En décembre, lors de l'audience en appel, l'homme d'église s'était vu reprocher d'avoir ouvert cette salle malgré les interdictions de la mairie et de l'Etat.

Mardi, la cour d'appel a préféré renvoyer le dossier devant le parquet estimant qu'elle n'était pas compétente pour juger cette affaire.

«Un homme qui fait le bien»

«Le juge a estimé que ce qui était reproché au père Riffard relevait éventuellement d'un délit et non d'une contravention, explique à 20 Minutes Chantal Jullien, son avocate. Il a annulé la décision du tribunal de police (qui avait relaxé le prêtre en septembre) et laisse le Ministère Publique décider ou non de le poursuivre devant le tribunal correctionnel.»
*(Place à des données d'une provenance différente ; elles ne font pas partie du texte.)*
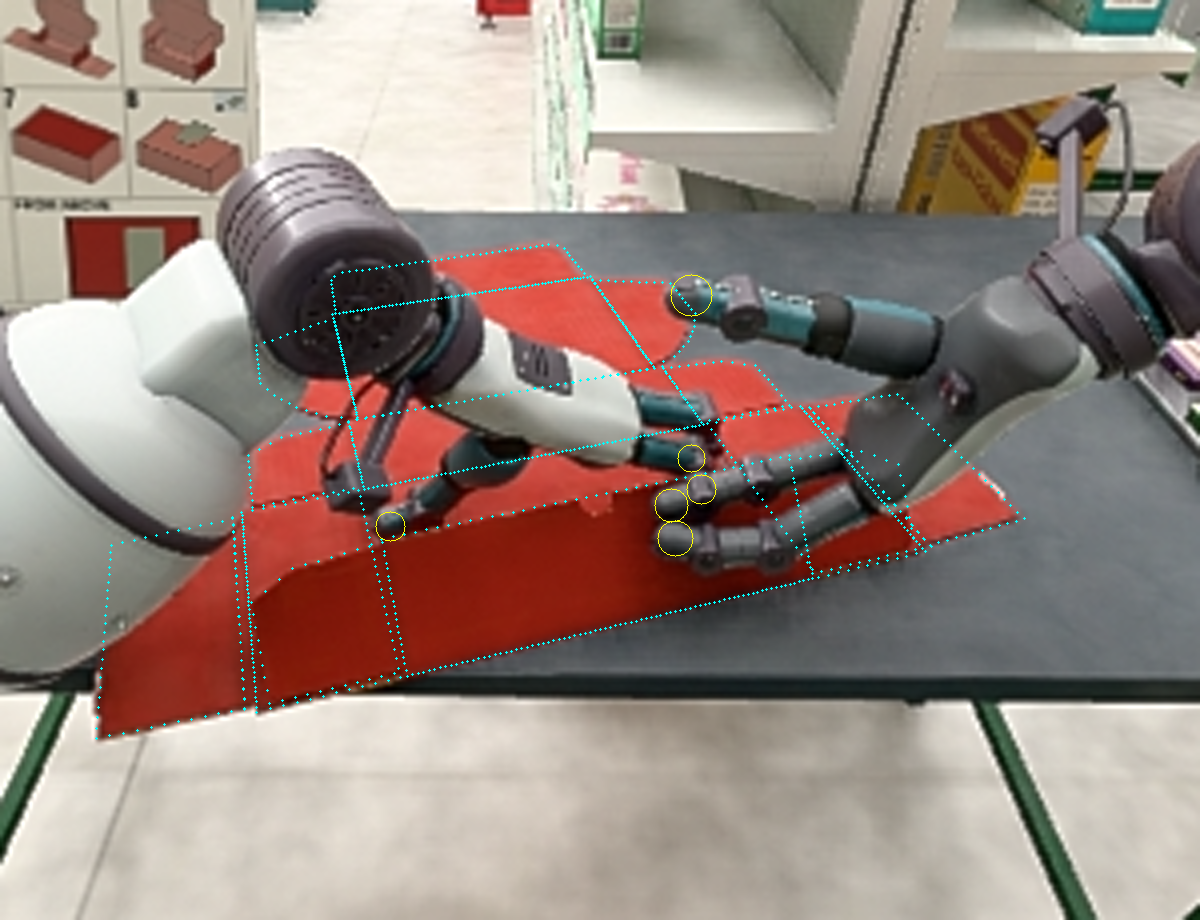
Un scénario que l'avocate n'envisage pas : «Est-ce que cet homme mérite de passer devant un tribunal correctionnel pour ce qu'il a fait? Ceux qui sont jugés devant cette juridiction sont en général des gens qui ont fauté vis-à-vis de la société. Or, peut-on dire que le père Riffard a manqué à ces devoirs? Non, cet homme fait le bien en refusant de laisser dormir des gens dans la rue.»

«Faire mon travail au mieux»

«Il faut tout recommencer à zéro. On m'a toujours dit que je n'étais pas un délinquant mais un contrevenant, lâche le principal intéressé. Je m'attendais à un jugement sur le fond, alors que la cour s'est basée sur un argument juridique. Chacun fait son travail, moi j'essaie de faire le mien au mieux».